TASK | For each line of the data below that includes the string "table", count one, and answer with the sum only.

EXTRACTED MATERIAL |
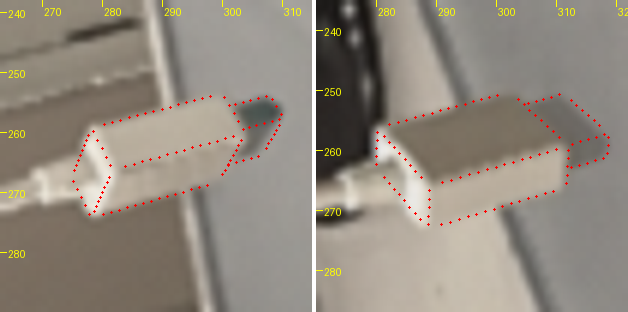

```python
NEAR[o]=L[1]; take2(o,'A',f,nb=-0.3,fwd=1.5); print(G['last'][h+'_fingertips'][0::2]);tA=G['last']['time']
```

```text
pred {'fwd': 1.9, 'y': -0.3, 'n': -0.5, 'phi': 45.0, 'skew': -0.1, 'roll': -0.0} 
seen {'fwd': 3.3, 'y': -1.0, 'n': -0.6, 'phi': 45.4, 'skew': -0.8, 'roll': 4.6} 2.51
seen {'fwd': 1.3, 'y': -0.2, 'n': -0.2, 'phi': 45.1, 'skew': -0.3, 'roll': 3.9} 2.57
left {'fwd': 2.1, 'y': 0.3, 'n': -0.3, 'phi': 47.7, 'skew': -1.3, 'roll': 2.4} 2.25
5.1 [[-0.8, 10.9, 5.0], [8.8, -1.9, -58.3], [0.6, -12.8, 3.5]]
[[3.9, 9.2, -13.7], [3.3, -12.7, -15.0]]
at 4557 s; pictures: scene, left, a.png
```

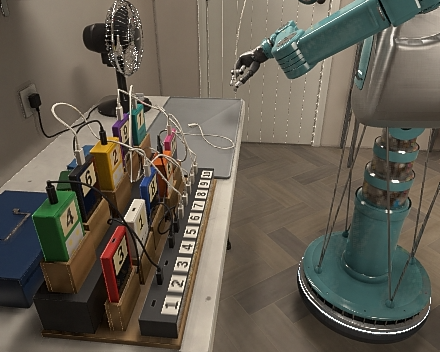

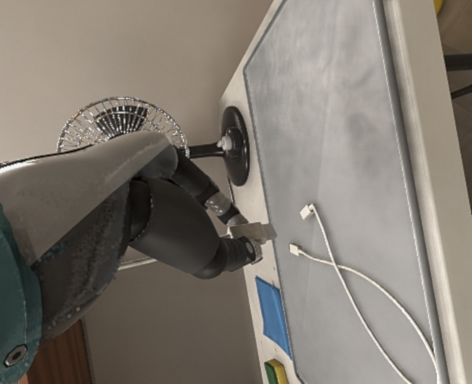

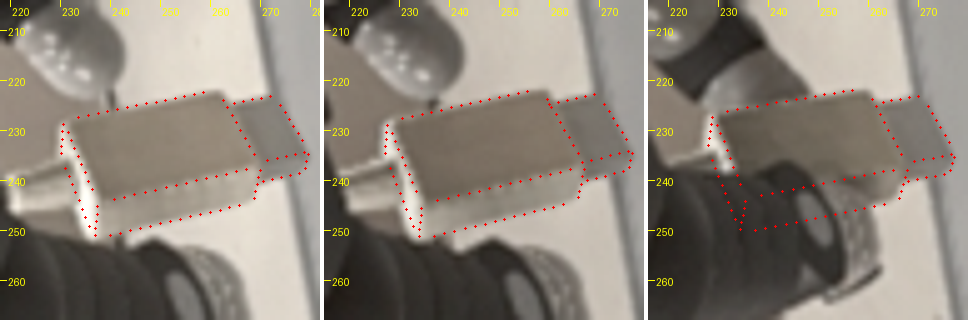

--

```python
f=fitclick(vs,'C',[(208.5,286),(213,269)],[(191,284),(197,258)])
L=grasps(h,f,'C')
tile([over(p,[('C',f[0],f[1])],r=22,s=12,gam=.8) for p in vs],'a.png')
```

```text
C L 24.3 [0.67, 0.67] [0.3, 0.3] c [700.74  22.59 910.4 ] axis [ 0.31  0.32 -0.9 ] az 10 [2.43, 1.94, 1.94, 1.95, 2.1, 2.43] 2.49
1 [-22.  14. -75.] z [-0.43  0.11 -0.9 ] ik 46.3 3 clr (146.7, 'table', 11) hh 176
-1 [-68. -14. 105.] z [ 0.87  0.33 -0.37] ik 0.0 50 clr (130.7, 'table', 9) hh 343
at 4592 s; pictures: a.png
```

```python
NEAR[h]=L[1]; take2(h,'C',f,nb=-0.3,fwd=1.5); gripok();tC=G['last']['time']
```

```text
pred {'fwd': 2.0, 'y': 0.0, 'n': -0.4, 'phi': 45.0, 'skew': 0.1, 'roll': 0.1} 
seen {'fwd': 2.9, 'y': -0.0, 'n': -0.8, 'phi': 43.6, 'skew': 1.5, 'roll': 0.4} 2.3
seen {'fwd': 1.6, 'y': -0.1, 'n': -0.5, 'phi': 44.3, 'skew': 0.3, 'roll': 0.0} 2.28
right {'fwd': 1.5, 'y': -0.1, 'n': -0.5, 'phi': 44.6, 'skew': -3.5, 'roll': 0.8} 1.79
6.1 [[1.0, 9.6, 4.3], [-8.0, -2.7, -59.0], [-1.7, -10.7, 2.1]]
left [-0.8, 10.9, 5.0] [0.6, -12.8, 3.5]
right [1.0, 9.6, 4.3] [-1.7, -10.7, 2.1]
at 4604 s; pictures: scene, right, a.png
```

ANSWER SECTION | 2